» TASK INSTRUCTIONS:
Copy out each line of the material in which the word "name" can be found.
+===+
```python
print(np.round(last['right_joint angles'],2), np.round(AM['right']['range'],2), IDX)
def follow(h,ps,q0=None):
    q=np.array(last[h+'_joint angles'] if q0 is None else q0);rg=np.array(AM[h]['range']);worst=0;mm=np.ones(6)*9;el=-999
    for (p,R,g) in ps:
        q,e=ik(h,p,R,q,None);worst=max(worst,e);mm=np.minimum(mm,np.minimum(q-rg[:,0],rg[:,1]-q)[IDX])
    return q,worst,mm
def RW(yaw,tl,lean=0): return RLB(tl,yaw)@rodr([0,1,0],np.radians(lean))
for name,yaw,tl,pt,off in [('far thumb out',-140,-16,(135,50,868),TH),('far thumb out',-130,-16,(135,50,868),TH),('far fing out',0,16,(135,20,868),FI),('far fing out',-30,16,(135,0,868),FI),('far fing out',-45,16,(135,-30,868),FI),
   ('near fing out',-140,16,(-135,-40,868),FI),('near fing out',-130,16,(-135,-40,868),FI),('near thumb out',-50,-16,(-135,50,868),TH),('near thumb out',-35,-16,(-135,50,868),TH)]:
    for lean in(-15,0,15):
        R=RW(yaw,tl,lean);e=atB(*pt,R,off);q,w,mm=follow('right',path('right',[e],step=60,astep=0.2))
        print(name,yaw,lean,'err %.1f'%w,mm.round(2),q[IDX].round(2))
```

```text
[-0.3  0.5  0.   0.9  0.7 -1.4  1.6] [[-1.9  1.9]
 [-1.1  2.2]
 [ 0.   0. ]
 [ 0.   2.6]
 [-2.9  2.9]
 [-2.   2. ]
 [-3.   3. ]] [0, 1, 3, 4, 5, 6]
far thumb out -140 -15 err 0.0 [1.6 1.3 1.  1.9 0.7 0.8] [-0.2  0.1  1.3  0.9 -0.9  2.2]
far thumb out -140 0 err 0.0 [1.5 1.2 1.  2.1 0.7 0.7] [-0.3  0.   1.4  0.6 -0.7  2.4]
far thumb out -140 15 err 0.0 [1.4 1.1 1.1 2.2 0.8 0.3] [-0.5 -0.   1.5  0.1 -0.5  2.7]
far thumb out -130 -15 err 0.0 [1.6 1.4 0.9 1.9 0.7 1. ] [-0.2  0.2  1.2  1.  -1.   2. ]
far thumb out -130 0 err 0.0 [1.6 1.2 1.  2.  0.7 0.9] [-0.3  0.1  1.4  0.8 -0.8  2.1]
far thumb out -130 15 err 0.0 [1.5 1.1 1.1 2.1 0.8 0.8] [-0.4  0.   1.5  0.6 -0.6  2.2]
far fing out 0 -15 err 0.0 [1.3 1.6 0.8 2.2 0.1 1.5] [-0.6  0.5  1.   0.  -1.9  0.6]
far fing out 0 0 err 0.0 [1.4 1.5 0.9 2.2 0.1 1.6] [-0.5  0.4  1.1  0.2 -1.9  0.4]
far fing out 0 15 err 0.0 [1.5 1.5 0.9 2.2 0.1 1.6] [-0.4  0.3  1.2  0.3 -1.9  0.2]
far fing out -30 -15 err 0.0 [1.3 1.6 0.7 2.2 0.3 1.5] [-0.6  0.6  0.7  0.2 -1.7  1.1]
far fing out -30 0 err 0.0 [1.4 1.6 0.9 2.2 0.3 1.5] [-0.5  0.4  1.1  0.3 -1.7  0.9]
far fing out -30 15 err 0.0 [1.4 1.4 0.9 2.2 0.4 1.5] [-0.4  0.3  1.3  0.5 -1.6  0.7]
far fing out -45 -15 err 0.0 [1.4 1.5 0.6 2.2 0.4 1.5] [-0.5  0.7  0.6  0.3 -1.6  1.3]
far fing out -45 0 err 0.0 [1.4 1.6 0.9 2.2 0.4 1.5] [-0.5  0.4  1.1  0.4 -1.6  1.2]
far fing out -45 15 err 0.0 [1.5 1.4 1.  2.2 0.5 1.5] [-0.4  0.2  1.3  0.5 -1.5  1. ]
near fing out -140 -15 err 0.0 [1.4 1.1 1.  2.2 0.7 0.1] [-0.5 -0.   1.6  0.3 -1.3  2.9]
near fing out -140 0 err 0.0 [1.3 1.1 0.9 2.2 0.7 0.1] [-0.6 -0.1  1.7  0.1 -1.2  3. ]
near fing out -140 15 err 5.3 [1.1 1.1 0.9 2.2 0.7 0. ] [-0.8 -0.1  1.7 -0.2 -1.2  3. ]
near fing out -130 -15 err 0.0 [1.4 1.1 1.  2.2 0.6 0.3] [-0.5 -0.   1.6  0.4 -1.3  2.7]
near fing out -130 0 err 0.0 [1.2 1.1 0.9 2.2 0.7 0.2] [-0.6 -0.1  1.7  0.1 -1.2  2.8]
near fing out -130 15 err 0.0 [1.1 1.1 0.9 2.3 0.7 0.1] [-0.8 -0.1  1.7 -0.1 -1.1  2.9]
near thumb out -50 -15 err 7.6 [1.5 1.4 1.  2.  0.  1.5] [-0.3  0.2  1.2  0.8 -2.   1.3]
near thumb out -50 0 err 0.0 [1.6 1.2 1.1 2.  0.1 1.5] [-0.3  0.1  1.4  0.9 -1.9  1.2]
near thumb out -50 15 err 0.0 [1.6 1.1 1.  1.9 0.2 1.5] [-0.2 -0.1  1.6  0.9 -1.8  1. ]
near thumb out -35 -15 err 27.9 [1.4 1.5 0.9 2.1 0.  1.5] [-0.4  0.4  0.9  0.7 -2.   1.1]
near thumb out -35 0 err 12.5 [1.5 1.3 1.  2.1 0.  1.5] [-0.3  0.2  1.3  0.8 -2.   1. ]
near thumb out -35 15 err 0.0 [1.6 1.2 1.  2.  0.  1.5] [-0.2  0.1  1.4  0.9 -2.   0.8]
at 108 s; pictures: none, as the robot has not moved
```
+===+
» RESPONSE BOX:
for name,yaw,tl,pt,off in [('far thumb out',-140,-16,(135,50,868),TH),('far thumb out',-130,-16,(135,50,868),TH),('far fing out',0,16,(135,20,868),FI),('far fing out',-30,16,(135,0,868),FI),('far fing out',-45,16,(135,-30,868),FI),
        print(name,yaw,lean,'err %.1f'%w,mm.round(2),q[IDX].round(2))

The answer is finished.